MARCOS AUGUSTO GONÇALVES

Motivo de horror e fascínio para leitores de tragédias ou de apreensão sincera para os que acompanham sua crônica diária de violência, o Rio passou a encarnar o símbolo da degradação urbana e da insegurança no Brasil.
O cenário, desolador, frequenta as páginas dos jornais e os noticiários da TV de uma forma peculiar: surge aos olhos do país sob o signo da aberração. Como se tudo aquilo fosse uma catastrófica exceção, sem paralelo no resto da sociedade e explicações na história recente do país.
Desistoricizada e transformada em espetáculo, a violência do Rio, de certa forma, exorciza fantasmas em São Paulo, tranquiliza províncias pelo Brasil afora e reforça os preconceitos que fundam o apartheid social brasileiro.
É contra esta banalização da estupidez e da divisão social que "Cidade Partida", livro do jornalista Zuenir Ventura, se ergue. Não como exercício de retórica, mas como relato de uma interessante experiência pessoal e jornalística –que parte da convivência, ao longo de dez meses, com moradores da favela de Vigário Geral, para tentar flagrar no passado da cidade aquilo que se transformou em adubo da violência.
Zuenir fez o caminho inverso ao escolhido pela cidade rica: em vez de dar as costas à favela, foi lá ver o que se passa. E o que se passa é de estarrecer.
No vácuo de um Estado contaminado pela corrupção e gerido pela irracionalidade populista –que se apresenta aos marginalizados unicamente sob as vestes do arbítrio policial– floresce o poder do tráfico, cujas regras, ao menos mais claras do que as da polícia, impõem-se no território. Note-se: a favela não é nem a produtora nem a consumidora da droga. É, como diz Zuenir, apenas a "varejista" de um comércio que nasce fora do morro e se capitaliza no asfalto.
Não será com tanques na favela e grades em suas casas que os cariocas conseguirão mudar a cidade.
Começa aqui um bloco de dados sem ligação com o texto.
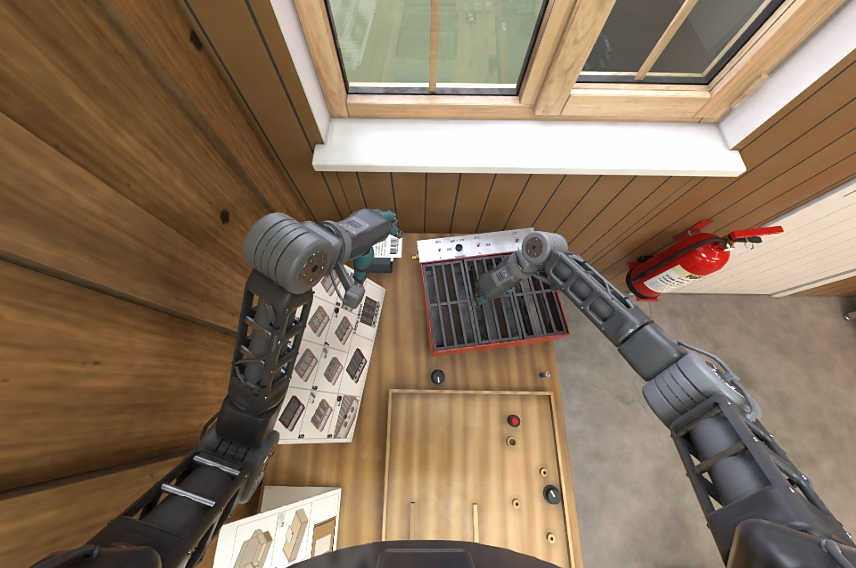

A invasão que o morro pede é, nas palavras do sociólogo Betinho, uma invasão de cidadania: nada de blablablá esquerdoso, mas de escola, assistência, saúde etc.
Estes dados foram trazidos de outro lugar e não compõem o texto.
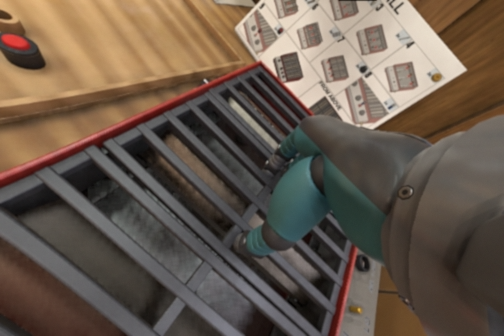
Em vez de extirpar o morro da cidade, o que é impossível, deve-se aproximá-lo dos benefícios urbanos e sociais. E não por caridade, mas em nome de uma política que busque a solidariedade necessária para uma ação de combate ao crime –cuja desarticulação, igualmente, não será fruto de invasões cinematográficas, mas de um trabalho corajoso de identificação da máfia que articula setores da polícia, do Estado e das elites em torno do comércio de drogas, do contrabando de armas, da contravenção etc.
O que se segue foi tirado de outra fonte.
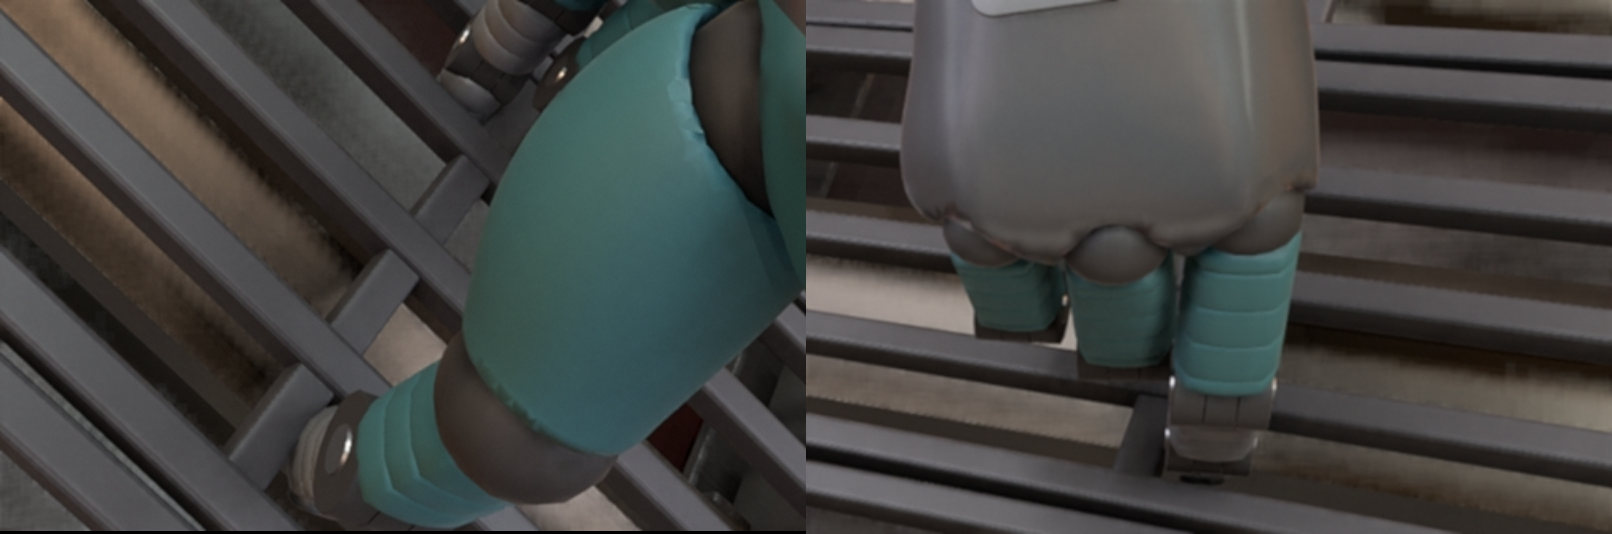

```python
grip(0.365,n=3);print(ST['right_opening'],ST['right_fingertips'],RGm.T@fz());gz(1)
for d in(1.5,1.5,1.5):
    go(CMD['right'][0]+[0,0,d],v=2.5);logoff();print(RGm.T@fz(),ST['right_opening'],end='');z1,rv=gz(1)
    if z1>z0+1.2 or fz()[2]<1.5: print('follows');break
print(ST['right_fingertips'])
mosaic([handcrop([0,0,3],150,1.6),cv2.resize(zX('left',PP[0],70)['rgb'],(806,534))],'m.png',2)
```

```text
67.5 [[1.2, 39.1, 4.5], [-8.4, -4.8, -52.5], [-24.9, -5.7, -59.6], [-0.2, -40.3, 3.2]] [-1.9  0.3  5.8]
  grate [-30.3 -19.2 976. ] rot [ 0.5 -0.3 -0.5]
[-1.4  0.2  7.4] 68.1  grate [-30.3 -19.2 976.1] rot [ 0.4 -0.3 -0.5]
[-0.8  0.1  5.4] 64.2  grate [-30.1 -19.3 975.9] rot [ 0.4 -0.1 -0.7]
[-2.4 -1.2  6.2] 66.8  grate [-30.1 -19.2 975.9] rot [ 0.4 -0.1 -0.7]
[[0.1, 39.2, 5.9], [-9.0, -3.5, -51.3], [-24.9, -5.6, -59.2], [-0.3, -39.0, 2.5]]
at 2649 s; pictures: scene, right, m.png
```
Ou o Rio entende que precisa urgentemente de uma nova política para enfrentar os problemas da cidade ou naufragará. E essa nova política –que se esboça nos debates do movimento Viva Rio– certamente terá de ir muito além do ataque ao tráfico e à corrupção.
É uma revolução cultural que se impõe. Uma revolução de costumes, de hábitos, de comportamentos. Uma revolução capaz de enxugar o caldo de cultura que favorece a violência, o desprezo pela lei e o desrespeito aos direitos: a velha malandragem, o jeitinho e a esperteza que os cariocas elegeram como "virtudes" da cidade não merecem, a esta altura, mais do que a lata de lixo.
Será preciso reorganizar valores –o que, sem dúvida levará tempo. Tanto quanto foi necessário para que as coisas chegassem onde chegaram.